Result of the therapy with Burosumab in patients with XLHR; the following adverse events have been reported in a time horizon of 64 weeks of treatment: pain in the administration site (57%), headache (54%), pain in the extremities (42%), decreased concentration of 1,25 (OH)2 D (28%), skin rash (23%), dental pain (19%), dental abscess (Burosumab 28% vs. conventional 9%), myalgia (14%) and dizziness (11%) (10, 17, 42). Due to the recent inclusion of this drug in the management of XLHR, it is probable that the accumulated follow-up time until now has not allowed us to evaluate complications associated to Burosumab and that the ongoing studies will allow us to know this information in detail later.
There are no available data on carcinogenicity, teratogenicity, and mutagenicity; long-term studies are required in this regard.
Recommendations
• The complications associated with conventional treatment for XLHR are: hypercalciuria, nephrocalcinosis, secondary or tertiary hyperparathyroidism, nephrolithiasis, ectopic calcification, and alterations in renal function.
Regarding the treatment with Burosumab, the presentation of hyperphosphatemia, dental abscesses and heterotopic calcifications have been described as complications. More studies are needed to clarify the long-term complications of Burosumab therapy.

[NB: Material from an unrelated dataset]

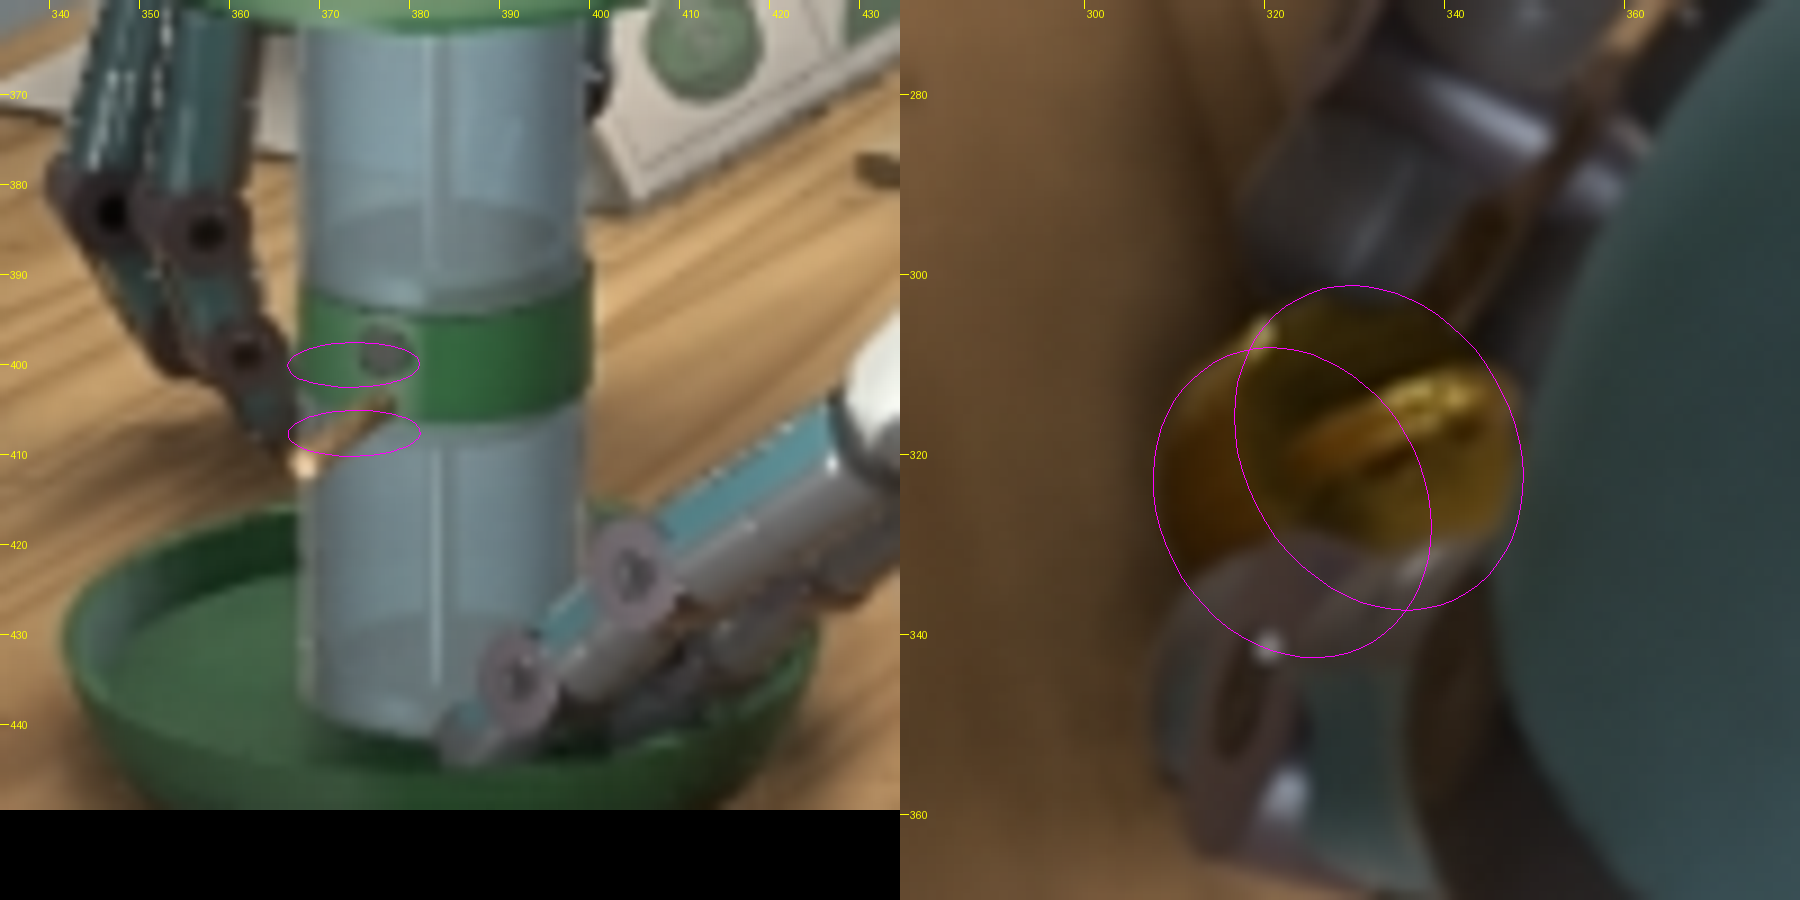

Expert opinion. Not graded
• High doses of phosphate solution can cause side effects such as emesis, abdominal pain, and diarrhea; for this reason, it is recommended to distribute the dose throughout the day, for example, diluted in a bottle of water to be taken for several hours.

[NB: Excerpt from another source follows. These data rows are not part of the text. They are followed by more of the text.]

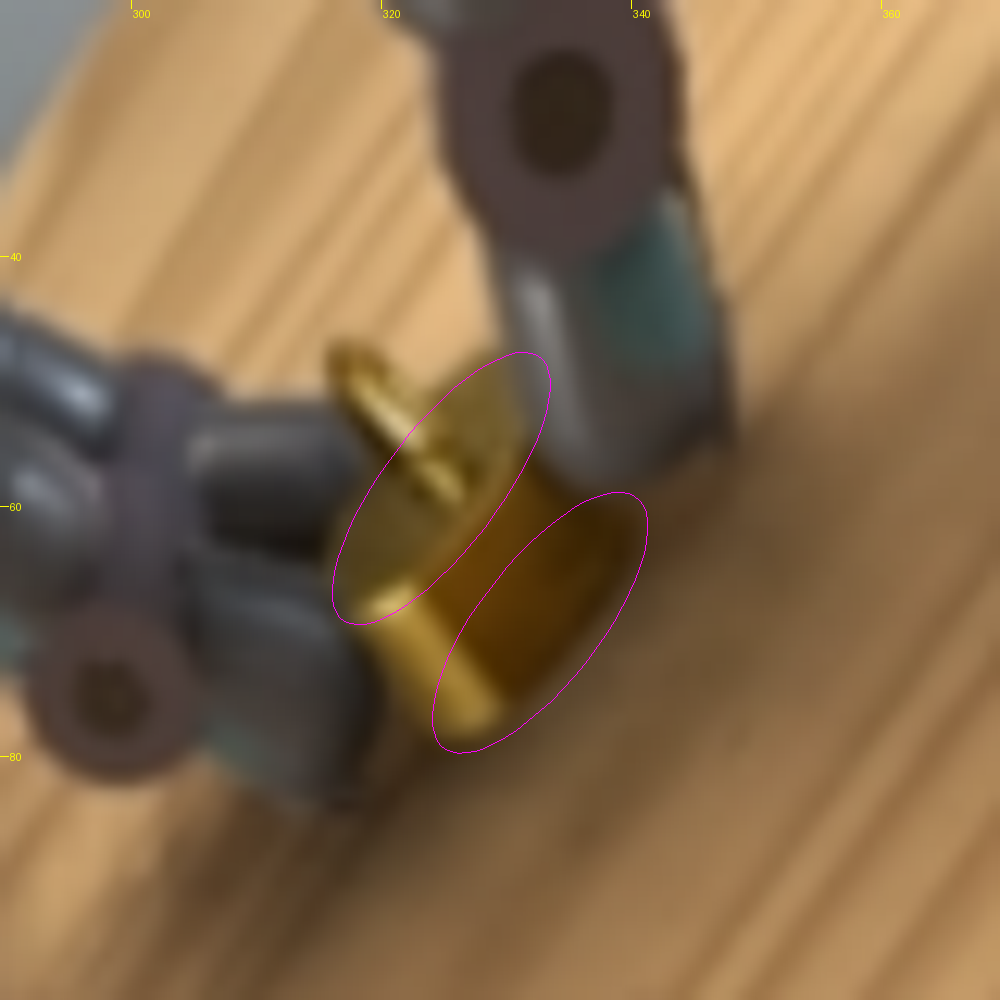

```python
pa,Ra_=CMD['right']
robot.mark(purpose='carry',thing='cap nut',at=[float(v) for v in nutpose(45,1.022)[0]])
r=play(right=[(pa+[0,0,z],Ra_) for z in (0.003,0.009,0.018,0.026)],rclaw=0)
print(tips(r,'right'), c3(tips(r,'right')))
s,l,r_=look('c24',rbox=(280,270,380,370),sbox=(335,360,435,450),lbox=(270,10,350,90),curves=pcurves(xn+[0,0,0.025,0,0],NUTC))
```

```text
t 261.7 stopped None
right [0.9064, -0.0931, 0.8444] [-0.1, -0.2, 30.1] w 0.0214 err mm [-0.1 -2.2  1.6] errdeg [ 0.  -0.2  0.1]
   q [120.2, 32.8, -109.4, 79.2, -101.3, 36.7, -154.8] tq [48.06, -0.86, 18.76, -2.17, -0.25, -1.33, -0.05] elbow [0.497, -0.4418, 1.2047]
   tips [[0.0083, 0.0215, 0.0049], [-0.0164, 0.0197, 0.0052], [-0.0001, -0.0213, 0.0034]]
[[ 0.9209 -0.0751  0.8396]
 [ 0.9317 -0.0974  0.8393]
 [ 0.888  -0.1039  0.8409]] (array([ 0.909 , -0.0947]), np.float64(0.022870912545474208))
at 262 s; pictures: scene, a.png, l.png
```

• To avoid side effects of the phosphate solution and to improve adherence in adults and adolescents, it is suggested to distribute the daily dose in 3 to 4 doses during the day. If hypercalciuria occurs as a complication of the treatment (high doses of calcitriol and/or low doses of phosphates or lack of adherence to dietary treatment), it is recommended to reduce the dose of calcitriol and reinforce the diet. If hypercalciuria persists or nephrocalcinosis is detected during the follow-up, it should be considered to suspend treatment and reassess with the treating team for its adjustment.
Strong in favor
• It is recommended to manage the hypercalciuria with hydrochlorothiazide (at a dose of 1 mg/kg in children and a maximum dose of 50 mg in adults) with strict monitoring of side effects such as: hypotension, hypokalemia, hyponatremia, or hypomagnesemia.
Strong in favor
• In case that secondary hyperparathyroidism appears in patients who are under conventional treatment, is recommended to increase the dose of calcitriol or reduce the dose of phosphate salts. If the condition persists despite these adjustments, it is suggested to consider discontinuing the phosphate and calcitriol solution and evaluate the treatment adjustment with the interdisciplinary team.
Strong in favor
• In case that secondary hyperparathyroidism appears in patients who are under conventional treatment, is recommended to increase the dose of calcitriol and/or reduce the dose of phosphate salts. If the condition persists despite these adjustments, it is suggested to rule out tertiary hyperparathyroidism and consider its management with the interdisciplinary team.